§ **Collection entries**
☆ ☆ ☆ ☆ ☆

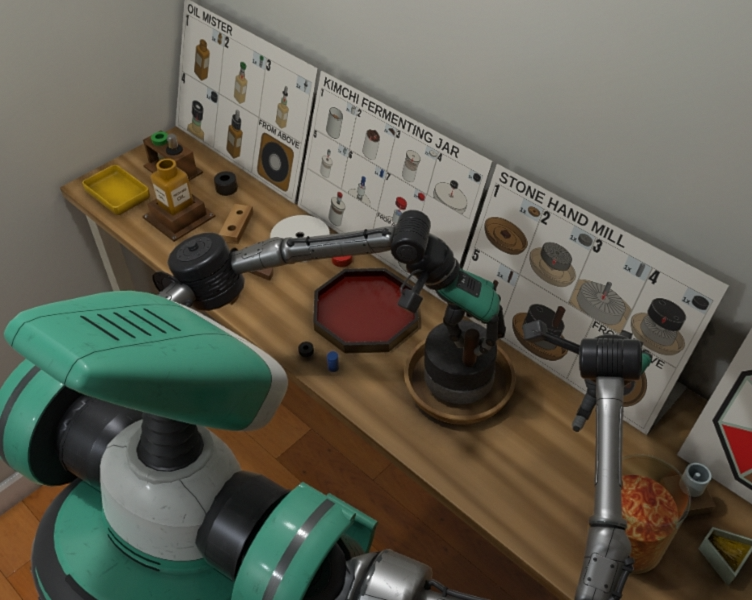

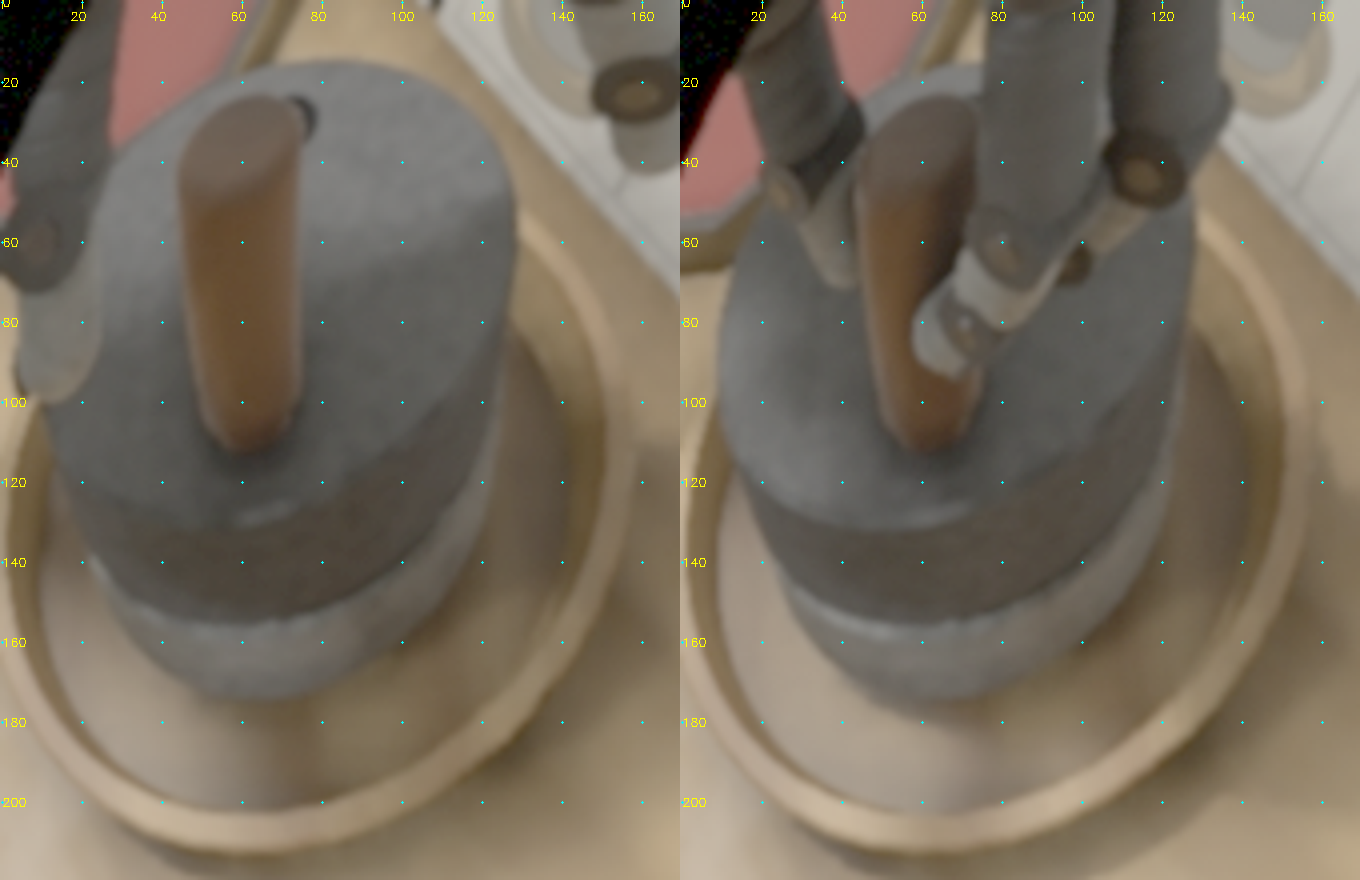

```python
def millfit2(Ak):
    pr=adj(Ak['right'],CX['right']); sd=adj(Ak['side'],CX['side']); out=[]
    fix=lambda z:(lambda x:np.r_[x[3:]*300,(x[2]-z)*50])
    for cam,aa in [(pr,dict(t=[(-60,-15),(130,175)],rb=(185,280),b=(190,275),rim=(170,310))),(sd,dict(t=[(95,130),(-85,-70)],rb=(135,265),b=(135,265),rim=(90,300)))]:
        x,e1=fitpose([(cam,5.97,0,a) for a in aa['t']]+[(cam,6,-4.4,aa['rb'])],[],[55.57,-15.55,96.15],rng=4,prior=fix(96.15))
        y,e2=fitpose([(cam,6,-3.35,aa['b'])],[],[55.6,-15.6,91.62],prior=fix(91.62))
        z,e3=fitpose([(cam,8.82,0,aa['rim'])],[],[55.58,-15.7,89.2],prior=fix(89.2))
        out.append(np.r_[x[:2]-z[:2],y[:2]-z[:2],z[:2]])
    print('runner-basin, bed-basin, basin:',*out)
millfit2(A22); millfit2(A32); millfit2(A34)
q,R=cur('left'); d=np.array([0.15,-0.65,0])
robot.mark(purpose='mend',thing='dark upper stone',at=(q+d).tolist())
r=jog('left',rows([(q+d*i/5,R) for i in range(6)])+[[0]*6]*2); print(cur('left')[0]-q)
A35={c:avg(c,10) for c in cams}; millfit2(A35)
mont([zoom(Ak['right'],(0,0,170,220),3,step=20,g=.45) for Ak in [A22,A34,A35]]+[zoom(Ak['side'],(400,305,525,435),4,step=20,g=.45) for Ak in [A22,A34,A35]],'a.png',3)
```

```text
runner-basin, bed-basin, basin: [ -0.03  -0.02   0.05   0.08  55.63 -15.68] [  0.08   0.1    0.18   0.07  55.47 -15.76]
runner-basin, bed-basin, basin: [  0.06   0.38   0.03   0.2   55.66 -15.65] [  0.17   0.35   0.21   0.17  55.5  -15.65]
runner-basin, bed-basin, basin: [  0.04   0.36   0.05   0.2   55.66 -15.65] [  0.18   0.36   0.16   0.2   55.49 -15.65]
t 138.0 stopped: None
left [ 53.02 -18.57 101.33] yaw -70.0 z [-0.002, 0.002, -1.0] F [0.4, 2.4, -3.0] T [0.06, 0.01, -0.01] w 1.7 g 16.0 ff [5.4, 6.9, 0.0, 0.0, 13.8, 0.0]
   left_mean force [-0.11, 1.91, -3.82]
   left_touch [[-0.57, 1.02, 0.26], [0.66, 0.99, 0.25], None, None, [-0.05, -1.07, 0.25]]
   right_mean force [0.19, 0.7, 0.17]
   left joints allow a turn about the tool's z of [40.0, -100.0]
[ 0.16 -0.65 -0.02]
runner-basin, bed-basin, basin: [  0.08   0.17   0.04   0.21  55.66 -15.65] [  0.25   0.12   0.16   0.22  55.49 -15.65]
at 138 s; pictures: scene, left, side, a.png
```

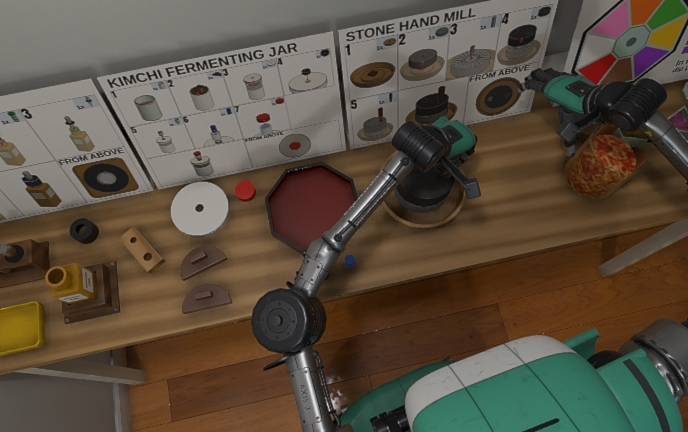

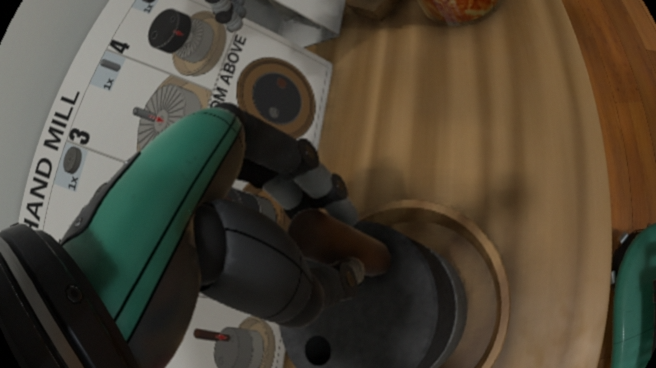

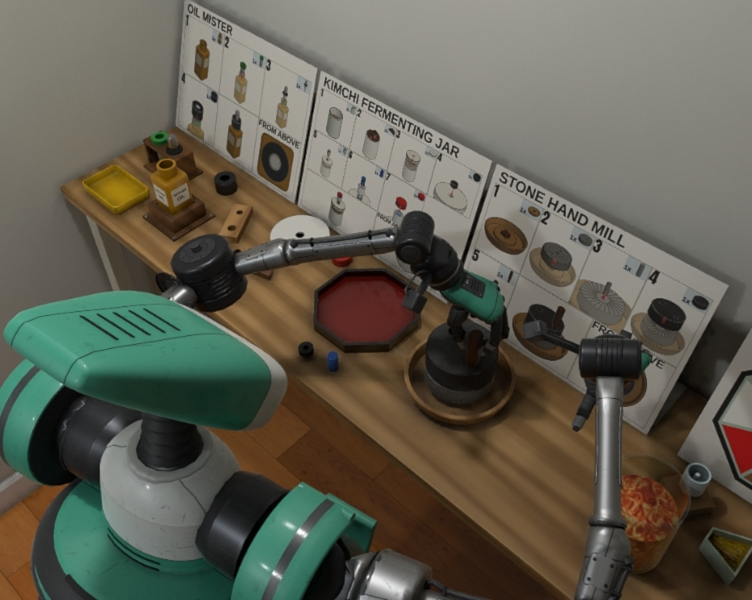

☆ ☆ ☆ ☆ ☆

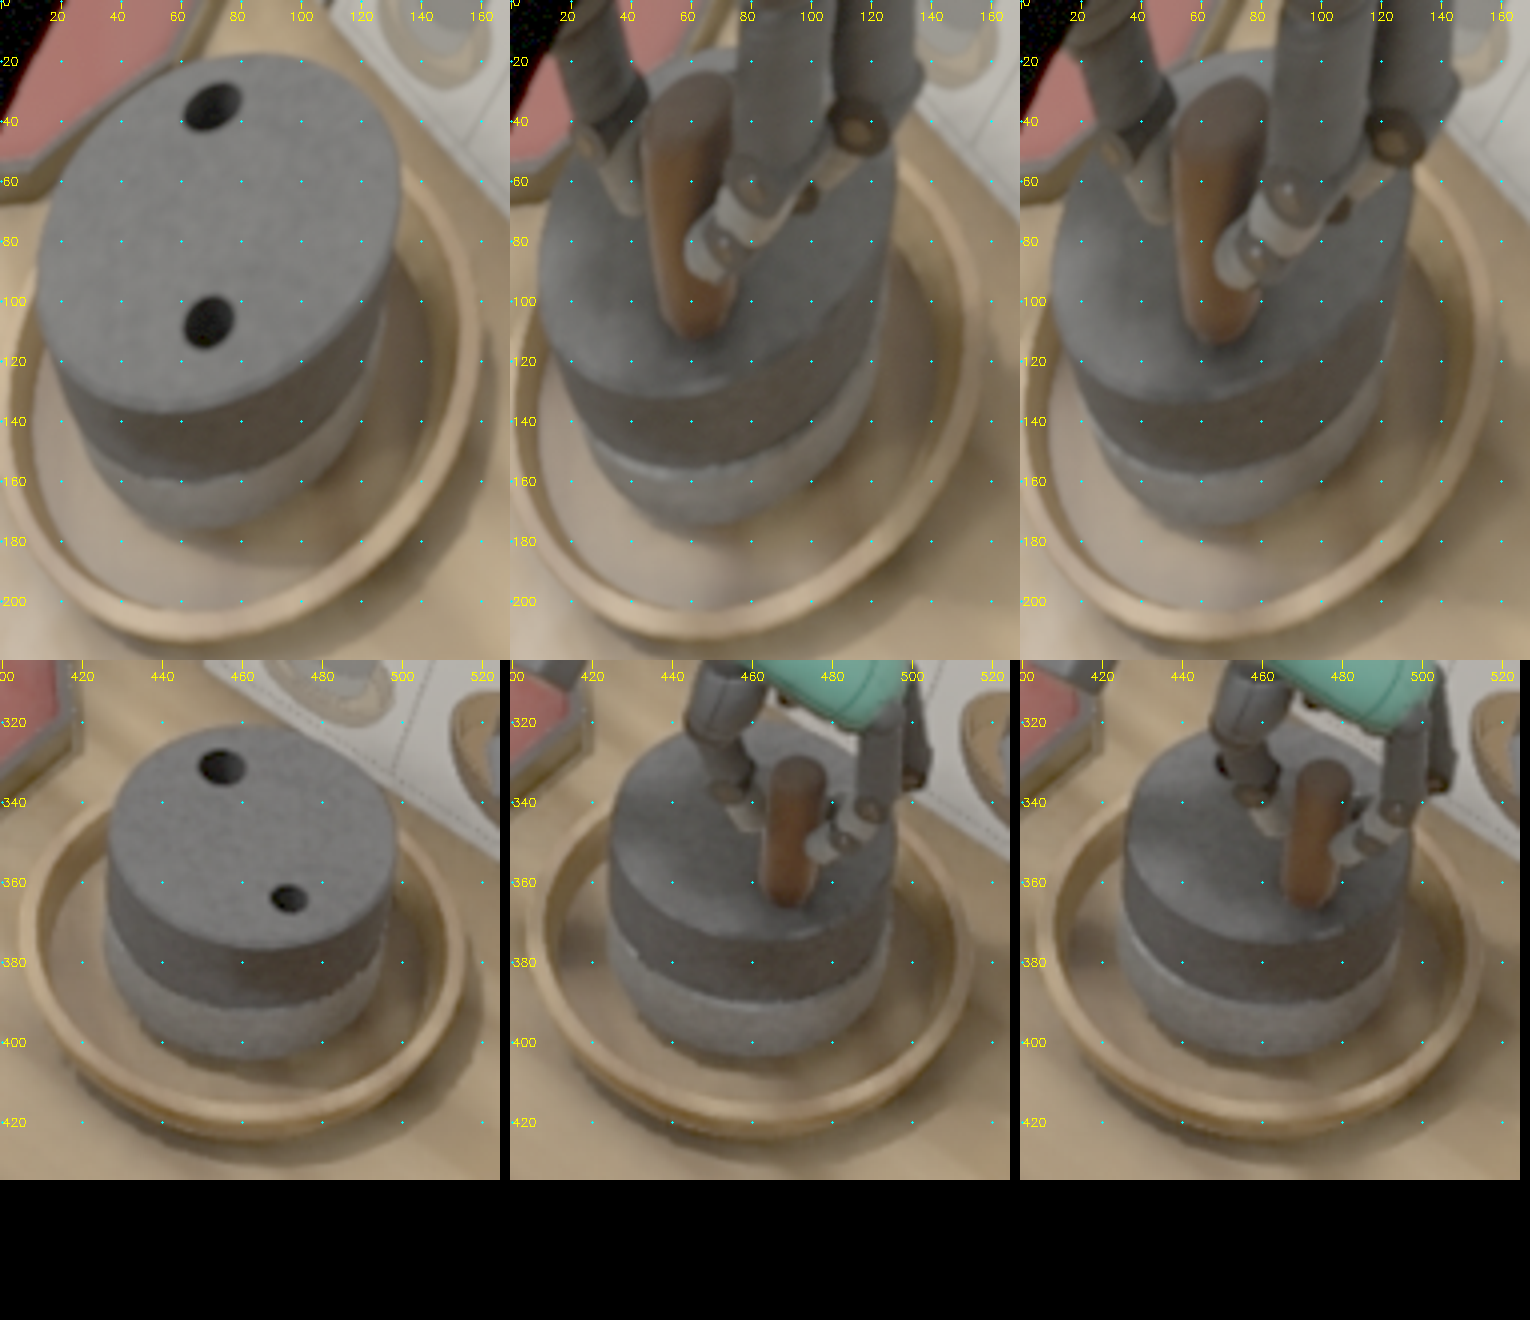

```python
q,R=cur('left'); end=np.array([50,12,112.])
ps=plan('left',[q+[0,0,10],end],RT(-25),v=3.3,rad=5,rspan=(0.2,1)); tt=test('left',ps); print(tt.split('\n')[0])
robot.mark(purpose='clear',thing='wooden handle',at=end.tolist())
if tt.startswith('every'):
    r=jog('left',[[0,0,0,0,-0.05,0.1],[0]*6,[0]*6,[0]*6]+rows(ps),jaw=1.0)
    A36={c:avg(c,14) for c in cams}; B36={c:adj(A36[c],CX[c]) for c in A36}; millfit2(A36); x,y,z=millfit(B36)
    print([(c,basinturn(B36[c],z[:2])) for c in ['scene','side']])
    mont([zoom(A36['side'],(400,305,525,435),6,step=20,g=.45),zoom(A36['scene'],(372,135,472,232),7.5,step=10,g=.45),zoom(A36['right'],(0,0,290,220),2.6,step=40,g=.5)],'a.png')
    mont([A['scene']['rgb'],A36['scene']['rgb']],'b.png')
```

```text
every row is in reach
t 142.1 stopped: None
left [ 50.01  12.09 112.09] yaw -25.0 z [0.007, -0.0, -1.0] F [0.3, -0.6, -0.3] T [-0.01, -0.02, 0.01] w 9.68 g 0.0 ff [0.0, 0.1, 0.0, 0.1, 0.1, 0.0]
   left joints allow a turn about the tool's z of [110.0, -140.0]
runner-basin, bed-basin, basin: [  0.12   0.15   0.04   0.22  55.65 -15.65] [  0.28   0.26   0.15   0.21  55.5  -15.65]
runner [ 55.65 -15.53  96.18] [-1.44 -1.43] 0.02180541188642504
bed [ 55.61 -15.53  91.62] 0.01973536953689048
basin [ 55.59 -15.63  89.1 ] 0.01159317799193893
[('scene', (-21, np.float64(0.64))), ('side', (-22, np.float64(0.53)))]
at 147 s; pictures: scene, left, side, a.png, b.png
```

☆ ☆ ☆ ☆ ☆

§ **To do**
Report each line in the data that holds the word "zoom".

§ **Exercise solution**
mont([zoom(Ak['right'],(0,0,170,220),3,step=20,g=.45) for Ak in [A22,A34,A35]]+[zoom(Ak['side'],(400,305,525,435),4,step=20,g=.45) for Ak in [A22,A34,A35]],'a.png',3)
    mont([zoom(A36['side'],(400,305,525,435),6,step=20,g=.45),zoom(A36['scene'],(372,135,472,232),7.5,step=10,g=.45),zoom(A36['right'],(0,0,290,220),2.6,step=40,g=.5)],'a.png')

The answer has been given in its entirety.